Trump and Biden
A recent fact check report by The New York Times shows both candidates relying on inflated or outright false statements when talking about immigration. AFP

NEW YORK CITY - Immigration and the unprecedented rise of apprehensions in the southern border has been a top issue for voters ahead of the 2024 elections, leading both President Biden and presumptive GOP nominee Donald Trump to also make it play an important role in their platforms.

Growing literature shows Trump's hard-line ideas and rhetoric regarding undocumented immigrants has resonated with voters across the country, leading Biden to adopt a harsher immigration stance, particularly with a recent sweeping executive order cracking down on asylum seeking.

But while both candidates continue to repeat their ideas on immigration and their opposition to the other's goals, a recent New York Times fact checking report shows both politicians tend to communicate inaccurate or inflated statements.

Here are some of them.

Trump mischaracterized the situation at the border under his administration and Biden's

Trump tends to overstate the way the southern border operated under his term, often painting a picture of high efficiency. Meanwhile, he claims, the migrant crisis is solely the Biden administration's fault.

"We had the strongest border ever. I built 571 miles of wall. We're going to add another 200 in three weeks. It was all made, all fabricated. They sold it for five cents on the dollar. The wall was all fabricated. I built much more wall than I said I was going to build," the former president said in a May radio interview.

During Trump's 2016 campaign, he promised to build a wall spanning at least 1,000 miles along the southern border and have Mexico pay for it. That did not happen. Overall, the Trump administration constructed 458 miles of border barriers— most of which reinforced or replaced existing structures, according to the Times.
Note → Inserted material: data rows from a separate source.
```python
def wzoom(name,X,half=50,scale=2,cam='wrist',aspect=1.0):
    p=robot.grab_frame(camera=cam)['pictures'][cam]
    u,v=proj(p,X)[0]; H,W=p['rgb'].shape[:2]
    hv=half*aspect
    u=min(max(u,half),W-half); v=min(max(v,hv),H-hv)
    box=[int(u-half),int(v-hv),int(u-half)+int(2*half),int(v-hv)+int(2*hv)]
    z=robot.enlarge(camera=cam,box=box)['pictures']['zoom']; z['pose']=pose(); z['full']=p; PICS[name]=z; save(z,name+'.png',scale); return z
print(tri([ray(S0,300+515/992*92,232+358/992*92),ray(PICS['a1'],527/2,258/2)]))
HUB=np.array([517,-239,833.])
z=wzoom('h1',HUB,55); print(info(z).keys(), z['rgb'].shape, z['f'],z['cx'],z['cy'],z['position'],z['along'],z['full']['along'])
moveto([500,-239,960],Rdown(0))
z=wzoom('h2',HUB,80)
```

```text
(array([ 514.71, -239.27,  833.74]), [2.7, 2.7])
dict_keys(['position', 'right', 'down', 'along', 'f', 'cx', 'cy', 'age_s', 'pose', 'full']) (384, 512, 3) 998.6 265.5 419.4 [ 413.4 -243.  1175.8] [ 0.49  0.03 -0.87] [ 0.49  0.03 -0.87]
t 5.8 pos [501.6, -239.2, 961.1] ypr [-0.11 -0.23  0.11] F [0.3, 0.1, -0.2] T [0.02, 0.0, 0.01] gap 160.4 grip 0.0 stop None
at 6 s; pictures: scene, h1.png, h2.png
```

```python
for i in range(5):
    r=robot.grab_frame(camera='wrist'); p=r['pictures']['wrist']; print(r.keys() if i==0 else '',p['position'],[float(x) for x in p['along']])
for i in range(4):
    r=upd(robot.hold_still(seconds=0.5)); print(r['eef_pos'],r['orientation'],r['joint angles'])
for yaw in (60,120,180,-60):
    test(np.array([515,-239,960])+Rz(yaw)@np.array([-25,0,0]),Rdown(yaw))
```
Contracts were awarded for a total of 631 miles of barriers through January 2021. When Biden took office and halted all construction, the contracted projects were in various states of completion— not "all made"— as officials had run into difficulties with real estate availability.

Similarly, the fact check shows that Trump exaggerates the potential number of migrants that could cross the southern border in the next few years.

"And the numbers are probably 16 million, 17 million or 18 million people. You're going to have over 20 million people, I think, I believe, and a lot of other people do, too, by the time he hopefully gets out," he said in an interview.

While it is impossible to know the exact number that have entered the U.S., border officials estimated about 1.7 million migrants evaded capture and entered the United States since the 2021 fiscal year, according to government data obtained by Fox News through a Freedom of Information Act request.

Trump has claimed that recent migrants are criminals "dumped" by other countries into the U.S.

"Prison population all over the world is down, and nobody knows why except for us. We know why. Because the prisons are being emptied into the United States, and the mental institutions are being emptied into the United States of America, like we're a dumping ground," Trump said in a May rally in Michigan.

The report argues the claims are baseless, as prison populations all over the world have been increasing, instead of decreasing. Penal Reform International, a Netherlands-based nonprofit, estimated that the global prison population was a record 11.5 million in 2023, an increase of 500,000 people since 2020.

Biden and Trump both describe the incumbent's policies inaccurately

Trump claims Biden's executive order that would essentially close down the border once a daily threshold is met is going to have the opposite effect on immigration, namely, having increasing illegal crossings and undocumented migrants.

This can be misleading, the Times argues. The Center for Immigration Studies criticized the asylum exceptions and other "loopholes" in the policy, but said it "will likely drive illegal entries down in the short run."

However, Biden tends to exaggerate his immigration policies' potential effects, according to the fact check.

"Folks, on my first day as president, I introduced a bill I sent to Congress: a comprehensive plan to fix the broken immigration system and to secure the border. But no action was taken," the president said in a speech in February.

However, while that bill included border security measures like directing the Department of Homeland Security to create a plan to deploy new technologies at and between ports of entry and adding resources to legally process migrants, it did not include funding to hire more border patrol agents or changes to the asylum process.